1. Diagnosing Your Thread Breaks
If you’re sewing with a cotton thread in your sewing machine and have a thread break, the way that your thread breaks can actually tell you a lot about what went wrong. If it looks a little shriveled up, that means the thread snapped from a great surge of tension. So much that it pulled the thread until it snapped, then sprang back a little. If this happens, try loosening your tension or ensure you’re sewing with the correct size needle.
If it looks like a clean break, that means it was cut by something. Change your needle, check the needle plate for burrs, or burrs somewhere else in the machine.

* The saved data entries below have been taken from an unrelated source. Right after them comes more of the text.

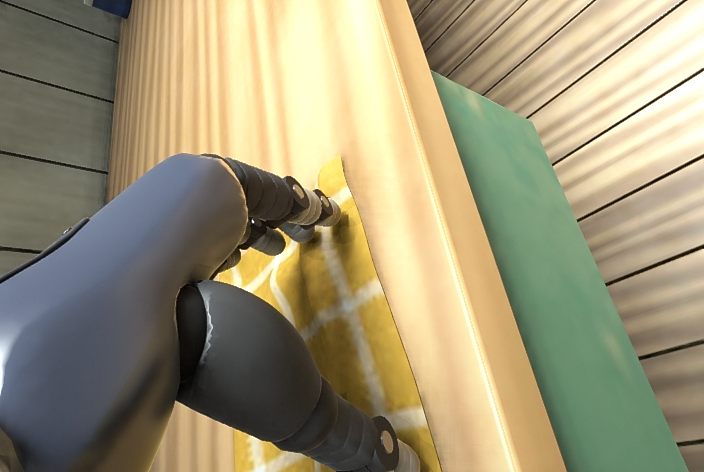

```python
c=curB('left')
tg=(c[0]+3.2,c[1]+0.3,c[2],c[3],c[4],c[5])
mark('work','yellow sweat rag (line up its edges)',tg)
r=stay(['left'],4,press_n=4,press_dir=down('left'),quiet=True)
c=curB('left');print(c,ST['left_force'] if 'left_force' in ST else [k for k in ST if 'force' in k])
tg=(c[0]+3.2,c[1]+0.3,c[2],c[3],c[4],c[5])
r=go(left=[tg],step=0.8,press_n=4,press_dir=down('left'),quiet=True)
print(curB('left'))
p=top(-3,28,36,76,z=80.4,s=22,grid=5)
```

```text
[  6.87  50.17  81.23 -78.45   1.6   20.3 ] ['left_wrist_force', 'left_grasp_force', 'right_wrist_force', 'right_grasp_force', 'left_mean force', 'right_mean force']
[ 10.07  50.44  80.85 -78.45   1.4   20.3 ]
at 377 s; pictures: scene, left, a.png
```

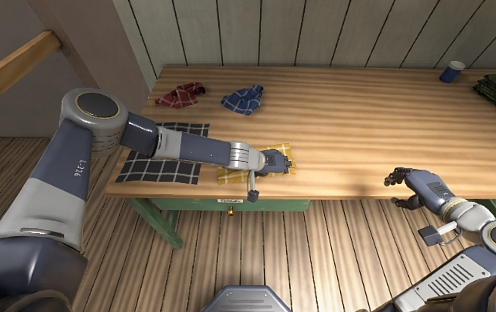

A well-maintained machine will always sew the best!
Pictured is Konfetti 50wt Egyptian cotton thread broken in 2 ways.
2. Choosing a Quality Bobbin Thread
Have you ever used a sideless bobbin and wondered how the thread keeps its shape without anything holding it together? This is because the thread is sprayed with a glue that keeps it stuck in this shape. As handy as these bobbins are, the glue can come off while it’s running in your machine and cause a sticky build up that’s harder to clean out than regular lint.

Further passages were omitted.